Ребята с любопытством принялись рассматривать сосну, как будто ожидали, что Павел Сергеевич сейчас устроит с нею какой-нибудь фокус.
Но Павел Сергеевич ничего не устраивал, а сосна стояла не шевелясь, подпирала мудрой головой серое ковылкинское небо.
Эта сосна была знаменита. Ни в деревнях, ни в окрестных лесах не было дерева выше ковылкинской сосны, а медовый ее ствол был толще самой огромной бочки. Старики говорили, что сосна заколдована. В нее ни разу не попала молния. Другие, мелкие деревья июльские грозы крошили каждый год, а сосну обходили стороной.
— Это очень старая сосна, — сказал Павел Сергеевич. — И вот каждое утро, по дороге в школу, я думаю, что это про нее написал Лермонтов стихотворение… Послушайте.
На севере диком стоит одиноко
На голой вершине сосна.
И дремлет, качаясь, и снегом сыпучим,
Как ризой, одета она.
И снится ей все, что в пустыне далекой,
В том крае, где солнца восход,
Одна и грустна на утесе горючем
Прекрасная пальма растет.
Ребята помолчали, обдумывая стихотворение, а потом сразу стали спорить, про какую это сосну написано.
— Да не про нашу это!
— Про нашу!
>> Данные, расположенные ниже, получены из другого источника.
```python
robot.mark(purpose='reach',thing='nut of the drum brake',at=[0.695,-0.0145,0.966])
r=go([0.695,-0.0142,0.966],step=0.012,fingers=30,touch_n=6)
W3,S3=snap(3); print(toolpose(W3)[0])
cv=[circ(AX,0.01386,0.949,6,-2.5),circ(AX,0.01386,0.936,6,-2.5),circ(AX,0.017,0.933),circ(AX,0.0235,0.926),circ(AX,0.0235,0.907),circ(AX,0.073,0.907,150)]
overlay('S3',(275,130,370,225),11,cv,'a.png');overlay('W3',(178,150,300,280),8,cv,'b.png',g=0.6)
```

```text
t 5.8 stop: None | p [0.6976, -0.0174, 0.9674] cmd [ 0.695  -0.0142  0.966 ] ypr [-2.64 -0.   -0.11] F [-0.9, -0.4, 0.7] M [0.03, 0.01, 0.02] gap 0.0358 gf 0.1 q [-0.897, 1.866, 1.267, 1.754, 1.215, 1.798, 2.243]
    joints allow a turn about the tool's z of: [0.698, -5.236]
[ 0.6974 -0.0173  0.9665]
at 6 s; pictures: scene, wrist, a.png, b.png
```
Про нашу!
— Погодите, — сказал Павел Сергеевич. — Давайте по порядку. Миша Чашин!
Второклассники замолчали. Хорошист Миша Чашин пользовался в классе авторитетом. Его уважали.
— Это не про нашу, — сказал Миша Чашин. — Нету горной вершины. Почему ничего не сказано про ферму, а ведь она под сосной?
Миша Чашин сел на место, и слово взял Коля Калинин.
— Горной вершины нет, зато есть бугорок, — сказал он. — Но дело не в этом. Стихотворение про сосну, которая стоит одиноко. Значит, и про нашу. Значит, это наша сосна спит и видит пальму.
— Пальму Меринову, — сказал Миша Чашин и засмеялся.
— Кокосовую! — закричал Коля Калинин. — Не тебя же во сне видеть!
— Спокойно! — сказал Павел Сергеевич. — Калинин, сядь. Говори, Вера.
— Это написано не про сосну, — сказала неожиданно Вера, — а про одинокого человека. Он стоит, и ему печально.
— Ну сказанула!
— Тогда б так и было написано: на голой вершине стоит человек!
— Ну ладно, — сказал Павел Сергеевич. — Хватит кричать. Я согласен с Верой. Поэт пишет стихотворение о сосне, а сам думает, конечно, о своей судьбе, о других людях. Мы читаем и тоже задумываемся о себе и о других. Вот так. Ну, начали рисовать.
— Чего рисовать?
— Как чего? Сосну, пальму, все, о чем написал Лермонтов.
— Вот это задание!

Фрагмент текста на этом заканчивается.